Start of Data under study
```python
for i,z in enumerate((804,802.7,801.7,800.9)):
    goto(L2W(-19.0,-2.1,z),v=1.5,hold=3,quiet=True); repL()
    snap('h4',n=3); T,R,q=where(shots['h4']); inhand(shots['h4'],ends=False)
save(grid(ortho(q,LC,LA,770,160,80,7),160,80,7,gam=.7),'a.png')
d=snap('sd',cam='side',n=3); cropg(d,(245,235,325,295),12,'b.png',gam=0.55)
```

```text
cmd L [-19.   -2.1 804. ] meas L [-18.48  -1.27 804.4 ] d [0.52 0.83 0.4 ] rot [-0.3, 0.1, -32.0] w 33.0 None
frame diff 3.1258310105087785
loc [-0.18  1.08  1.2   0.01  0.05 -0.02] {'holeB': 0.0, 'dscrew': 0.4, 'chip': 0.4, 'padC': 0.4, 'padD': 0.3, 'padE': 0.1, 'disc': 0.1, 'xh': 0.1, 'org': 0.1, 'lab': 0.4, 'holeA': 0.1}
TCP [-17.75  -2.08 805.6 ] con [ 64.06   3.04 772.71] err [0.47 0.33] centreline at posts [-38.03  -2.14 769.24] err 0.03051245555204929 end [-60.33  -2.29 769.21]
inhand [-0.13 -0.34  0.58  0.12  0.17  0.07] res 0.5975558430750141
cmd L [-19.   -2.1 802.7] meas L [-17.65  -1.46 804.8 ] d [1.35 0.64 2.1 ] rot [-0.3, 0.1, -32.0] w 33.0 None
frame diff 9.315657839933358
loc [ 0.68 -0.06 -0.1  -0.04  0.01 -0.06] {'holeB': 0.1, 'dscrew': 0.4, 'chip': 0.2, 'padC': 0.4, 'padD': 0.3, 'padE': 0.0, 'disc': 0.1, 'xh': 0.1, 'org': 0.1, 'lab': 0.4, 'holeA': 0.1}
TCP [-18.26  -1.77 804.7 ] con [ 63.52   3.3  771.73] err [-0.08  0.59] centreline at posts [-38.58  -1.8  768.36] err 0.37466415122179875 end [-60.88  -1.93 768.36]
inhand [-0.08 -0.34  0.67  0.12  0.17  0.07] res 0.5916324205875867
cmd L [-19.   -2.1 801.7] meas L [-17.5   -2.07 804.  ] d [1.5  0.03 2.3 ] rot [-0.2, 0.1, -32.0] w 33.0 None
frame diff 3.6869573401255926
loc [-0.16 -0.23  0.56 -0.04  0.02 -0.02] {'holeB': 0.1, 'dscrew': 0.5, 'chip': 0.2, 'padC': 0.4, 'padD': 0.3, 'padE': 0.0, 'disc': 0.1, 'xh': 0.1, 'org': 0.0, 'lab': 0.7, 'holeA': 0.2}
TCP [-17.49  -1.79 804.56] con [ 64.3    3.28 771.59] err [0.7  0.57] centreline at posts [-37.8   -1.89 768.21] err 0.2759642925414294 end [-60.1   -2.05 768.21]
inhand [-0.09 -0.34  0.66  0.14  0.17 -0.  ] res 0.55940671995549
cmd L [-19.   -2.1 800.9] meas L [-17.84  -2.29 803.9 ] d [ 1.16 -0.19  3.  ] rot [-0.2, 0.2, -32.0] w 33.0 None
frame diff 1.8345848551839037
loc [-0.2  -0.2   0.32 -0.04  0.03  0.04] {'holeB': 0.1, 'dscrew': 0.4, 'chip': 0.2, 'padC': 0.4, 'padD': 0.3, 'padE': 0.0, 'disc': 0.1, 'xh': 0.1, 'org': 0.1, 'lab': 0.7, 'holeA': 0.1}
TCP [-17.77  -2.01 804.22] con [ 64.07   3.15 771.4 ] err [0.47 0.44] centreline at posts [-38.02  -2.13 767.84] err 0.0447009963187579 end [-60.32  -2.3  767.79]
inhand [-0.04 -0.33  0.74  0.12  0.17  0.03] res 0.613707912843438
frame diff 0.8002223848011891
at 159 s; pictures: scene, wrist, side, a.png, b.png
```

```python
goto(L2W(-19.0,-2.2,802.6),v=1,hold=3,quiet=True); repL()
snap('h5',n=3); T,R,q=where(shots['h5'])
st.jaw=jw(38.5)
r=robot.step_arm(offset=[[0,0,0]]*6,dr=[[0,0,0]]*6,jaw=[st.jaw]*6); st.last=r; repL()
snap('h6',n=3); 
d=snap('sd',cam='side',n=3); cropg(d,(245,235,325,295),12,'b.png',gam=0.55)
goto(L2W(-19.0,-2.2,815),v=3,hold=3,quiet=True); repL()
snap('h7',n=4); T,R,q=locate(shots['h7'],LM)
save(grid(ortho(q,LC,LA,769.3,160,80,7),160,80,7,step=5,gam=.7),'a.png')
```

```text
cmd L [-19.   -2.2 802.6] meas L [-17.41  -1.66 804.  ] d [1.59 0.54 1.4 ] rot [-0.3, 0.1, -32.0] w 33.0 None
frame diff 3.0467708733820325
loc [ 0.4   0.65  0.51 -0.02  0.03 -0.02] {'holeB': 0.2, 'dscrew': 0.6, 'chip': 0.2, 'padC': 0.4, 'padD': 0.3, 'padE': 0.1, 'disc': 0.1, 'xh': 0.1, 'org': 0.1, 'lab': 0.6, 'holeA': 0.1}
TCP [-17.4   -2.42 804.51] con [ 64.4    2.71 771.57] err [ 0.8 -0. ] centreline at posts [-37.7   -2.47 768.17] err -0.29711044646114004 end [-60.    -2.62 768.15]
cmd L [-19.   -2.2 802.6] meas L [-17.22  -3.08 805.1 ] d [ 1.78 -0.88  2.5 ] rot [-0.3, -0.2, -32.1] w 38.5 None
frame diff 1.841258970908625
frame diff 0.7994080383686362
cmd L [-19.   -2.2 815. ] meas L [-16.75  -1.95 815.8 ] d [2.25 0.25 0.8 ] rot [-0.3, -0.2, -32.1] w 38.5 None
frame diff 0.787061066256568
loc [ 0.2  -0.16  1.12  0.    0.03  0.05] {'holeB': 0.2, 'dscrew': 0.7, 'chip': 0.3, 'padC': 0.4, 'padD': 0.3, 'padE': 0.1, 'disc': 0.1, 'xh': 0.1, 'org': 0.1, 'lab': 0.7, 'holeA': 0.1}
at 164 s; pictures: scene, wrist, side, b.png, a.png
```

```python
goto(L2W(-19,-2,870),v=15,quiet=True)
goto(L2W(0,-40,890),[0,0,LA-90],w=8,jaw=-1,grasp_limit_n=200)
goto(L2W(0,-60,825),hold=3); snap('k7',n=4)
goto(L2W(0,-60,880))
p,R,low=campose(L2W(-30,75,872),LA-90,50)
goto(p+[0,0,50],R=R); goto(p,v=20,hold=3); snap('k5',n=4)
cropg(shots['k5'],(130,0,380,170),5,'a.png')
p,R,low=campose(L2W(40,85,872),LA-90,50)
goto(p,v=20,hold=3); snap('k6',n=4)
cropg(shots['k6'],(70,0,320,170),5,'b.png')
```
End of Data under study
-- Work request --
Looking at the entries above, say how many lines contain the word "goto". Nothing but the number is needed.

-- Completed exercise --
9